With the term “ventral hernia” we tend to describe the epigastric hernias, umbilical/paraumbilical hernias, as well as the anterior abdominal wall incisional hernias [12]. Epigastric hernia any primary hernia located in the epigastric region of the anterior abdominal wall, topographically located anywhere on the axis of linea alba between the xiphoid process and 1–2 cm superiorly to the umbilical ring. They represent a true anatomical defect between the avascular fibers of the linea alba and usually contain pre-peritoneal adipose tissue, greater omentum, parts of the small or large bowel [13]. Very infrequntly the stomach or even the solid organs of the upper abdomen, have been reported to protrude through large epigastric hernia defects, however these reports are rather scarce in the literature [14]. It has to be noted, that in many individuals, there is a laxity of the linea alba and the anterior abdominal wall myofascial complexes, which clinically can manifestate as a “bulge” during Valsalva’s maneuver between the recti muscles in the epigastric region and not surpisingly can be mistaken as a ventral hernia. This condition, in which only laxity of the linea alba exists without the presence of a defined, true anatomical defect exists, is called deverication of recti and its operative managment is completely different of a typical ventral hernia [15]. Therefore, the operating surgeon should have a low threshold for assesing these patients with a further imaging modality (ie ultasound, compute tomography or dynamic magnetic resonance scans) to confidently differentiate between the two conditions.

Umbilical/paraumbilical hernias, as the onomatology implies, are the hernias whose defects arise through or adjacent to the umbilical ring, and can be congential or develop later in life.
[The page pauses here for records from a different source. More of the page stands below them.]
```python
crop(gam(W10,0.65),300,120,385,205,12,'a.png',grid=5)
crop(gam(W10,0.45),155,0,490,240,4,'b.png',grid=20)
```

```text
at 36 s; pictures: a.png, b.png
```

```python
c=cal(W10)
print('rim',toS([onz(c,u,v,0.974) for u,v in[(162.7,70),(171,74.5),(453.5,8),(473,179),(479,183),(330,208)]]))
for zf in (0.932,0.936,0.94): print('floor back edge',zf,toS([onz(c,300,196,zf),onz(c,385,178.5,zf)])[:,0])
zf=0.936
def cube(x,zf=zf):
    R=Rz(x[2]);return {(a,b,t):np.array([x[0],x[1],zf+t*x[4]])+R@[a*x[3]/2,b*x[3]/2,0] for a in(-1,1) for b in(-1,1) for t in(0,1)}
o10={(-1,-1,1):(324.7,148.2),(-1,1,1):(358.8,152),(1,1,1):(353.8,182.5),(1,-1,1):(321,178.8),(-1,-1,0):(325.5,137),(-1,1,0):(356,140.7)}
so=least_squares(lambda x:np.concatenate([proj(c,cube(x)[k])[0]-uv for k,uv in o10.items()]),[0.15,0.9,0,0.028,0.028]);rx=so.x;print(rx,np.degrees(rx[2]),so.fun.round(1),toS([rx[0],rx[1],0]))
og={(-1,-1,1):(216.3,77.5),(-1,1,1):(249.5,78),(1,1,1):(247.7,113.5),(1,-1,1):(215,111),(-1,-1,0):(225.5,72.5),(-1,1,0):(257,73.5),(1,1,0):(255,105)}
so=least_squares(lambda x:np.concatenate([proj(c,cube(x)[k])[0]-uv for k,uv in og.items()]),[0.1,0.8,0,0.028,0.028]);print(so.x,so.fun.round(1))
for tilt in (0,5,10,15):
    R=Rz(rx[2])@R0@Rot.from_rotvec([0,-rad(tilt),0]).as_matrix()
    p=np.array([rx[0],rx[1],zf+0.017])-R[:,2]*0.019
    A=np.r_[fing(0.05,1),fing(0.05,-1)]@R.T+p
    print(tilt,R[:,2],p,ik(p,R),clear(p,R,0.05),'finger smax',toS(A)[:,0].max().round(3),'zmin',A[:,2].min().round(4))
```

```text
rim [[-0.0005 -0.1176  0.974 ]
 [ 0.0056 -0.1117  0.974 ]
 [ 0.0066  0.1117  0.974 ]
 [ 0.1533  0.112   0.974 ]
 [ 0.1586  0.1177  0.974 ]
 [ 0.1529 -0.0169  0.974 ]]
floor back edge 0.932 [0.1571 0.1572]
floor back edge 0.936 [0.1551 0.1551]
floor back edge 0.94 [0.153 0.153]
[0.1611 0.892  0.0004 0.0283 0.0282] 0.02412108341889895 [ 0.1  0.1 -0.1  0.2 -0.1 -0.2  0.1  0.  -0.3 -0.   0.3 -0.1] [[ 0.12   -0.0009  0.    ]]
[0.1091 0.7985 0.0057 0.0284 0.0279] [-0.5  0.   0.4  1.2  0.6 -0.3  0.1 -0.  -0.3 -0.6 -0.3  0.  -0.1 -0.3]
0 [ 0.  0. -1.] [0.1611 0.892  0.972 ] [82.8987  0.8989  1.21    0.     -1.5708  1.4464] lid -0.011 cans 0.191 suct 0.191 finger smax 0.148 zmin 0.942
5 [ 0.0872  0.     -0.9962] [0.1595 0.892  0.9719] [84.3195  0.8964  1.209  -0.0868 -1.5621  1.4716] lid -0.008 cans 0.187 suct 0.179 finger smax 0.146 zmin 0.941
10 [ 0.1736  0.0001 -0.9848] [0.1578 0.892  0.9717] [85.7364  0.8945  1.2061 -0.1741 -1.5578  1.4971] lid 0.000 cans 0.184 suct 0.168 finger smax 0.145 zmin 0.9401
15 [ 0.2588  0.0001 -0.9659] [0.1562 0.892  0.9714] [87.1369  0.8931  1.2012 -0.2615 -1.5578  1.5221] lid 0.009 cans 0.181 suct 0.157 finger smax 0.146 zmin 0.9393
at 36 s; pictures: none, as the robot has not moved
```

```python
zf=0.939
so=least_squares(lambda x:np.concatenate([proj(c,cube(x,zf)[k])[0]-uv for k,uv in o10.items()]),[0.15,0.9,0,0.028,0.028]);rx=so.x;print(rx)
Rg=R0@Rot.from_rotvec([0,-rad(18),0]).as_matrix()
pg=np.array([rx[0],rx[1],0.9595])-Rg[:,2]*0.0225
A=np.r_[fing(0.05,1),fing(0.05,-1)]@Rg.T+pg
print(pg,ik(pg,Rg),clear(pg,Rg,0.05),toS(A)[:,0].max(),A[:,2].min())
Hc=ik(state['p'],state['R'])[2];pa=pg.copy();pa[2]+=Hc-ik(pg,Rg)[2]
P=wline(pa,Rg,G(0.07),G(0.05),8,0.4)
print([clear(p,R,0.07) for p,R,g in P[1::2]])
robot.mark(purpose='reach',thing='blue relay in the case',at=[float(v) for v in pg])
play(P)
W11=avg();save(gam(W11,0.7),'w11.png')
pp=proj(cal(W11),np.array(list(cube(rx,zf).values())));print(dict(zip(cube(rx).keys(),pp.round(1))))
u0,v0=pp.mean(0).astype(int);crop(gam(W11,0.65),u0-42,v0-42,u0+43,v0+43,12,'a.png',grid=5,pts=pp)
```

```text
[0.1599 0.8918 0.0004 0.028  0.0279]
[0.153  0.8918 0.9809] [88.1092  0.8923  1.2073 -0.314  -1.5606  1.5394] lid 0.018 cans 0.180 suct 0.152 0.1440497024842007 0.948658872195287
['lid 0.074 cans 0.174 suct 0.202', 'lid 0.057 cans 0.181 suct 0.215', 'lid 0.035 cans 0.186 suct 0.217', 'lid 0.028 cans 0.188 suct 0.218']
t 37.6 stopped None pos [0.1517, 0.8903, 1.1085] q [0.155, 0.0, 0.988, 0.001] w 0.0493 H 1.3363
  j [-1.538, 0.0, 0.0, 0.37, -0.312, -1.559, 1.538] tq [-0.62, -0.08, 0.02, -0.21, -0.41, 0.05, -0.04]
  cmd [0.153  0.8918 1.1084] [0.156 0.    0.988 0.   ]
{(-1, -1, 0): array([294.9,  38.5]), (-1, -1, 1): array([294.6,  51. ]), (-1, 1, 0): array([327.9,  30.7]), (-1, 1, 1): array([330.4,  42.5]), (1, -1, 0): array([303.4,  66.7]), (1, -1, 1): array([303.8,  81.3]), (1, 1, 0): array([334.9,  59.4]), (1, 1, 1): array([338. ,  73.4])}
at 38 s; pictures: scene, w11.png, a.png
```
Of note, the vast majority of the umbilical hernia defects that can be seen in infancy, will self-obliterate by the 5th year of age in more than three quarters of the patients [16]. With respect to those hernias arising during adult life, any factor which can increase the intra-abdominal pressure (obesity, ascites, chronic cough, pregnancy, chronic straining due to constipation) or weaken the strength of the anterior abdominal wall (connective tissue diseases, smoking, auto-immune disorders), could be implicated in their pathogenesis [17].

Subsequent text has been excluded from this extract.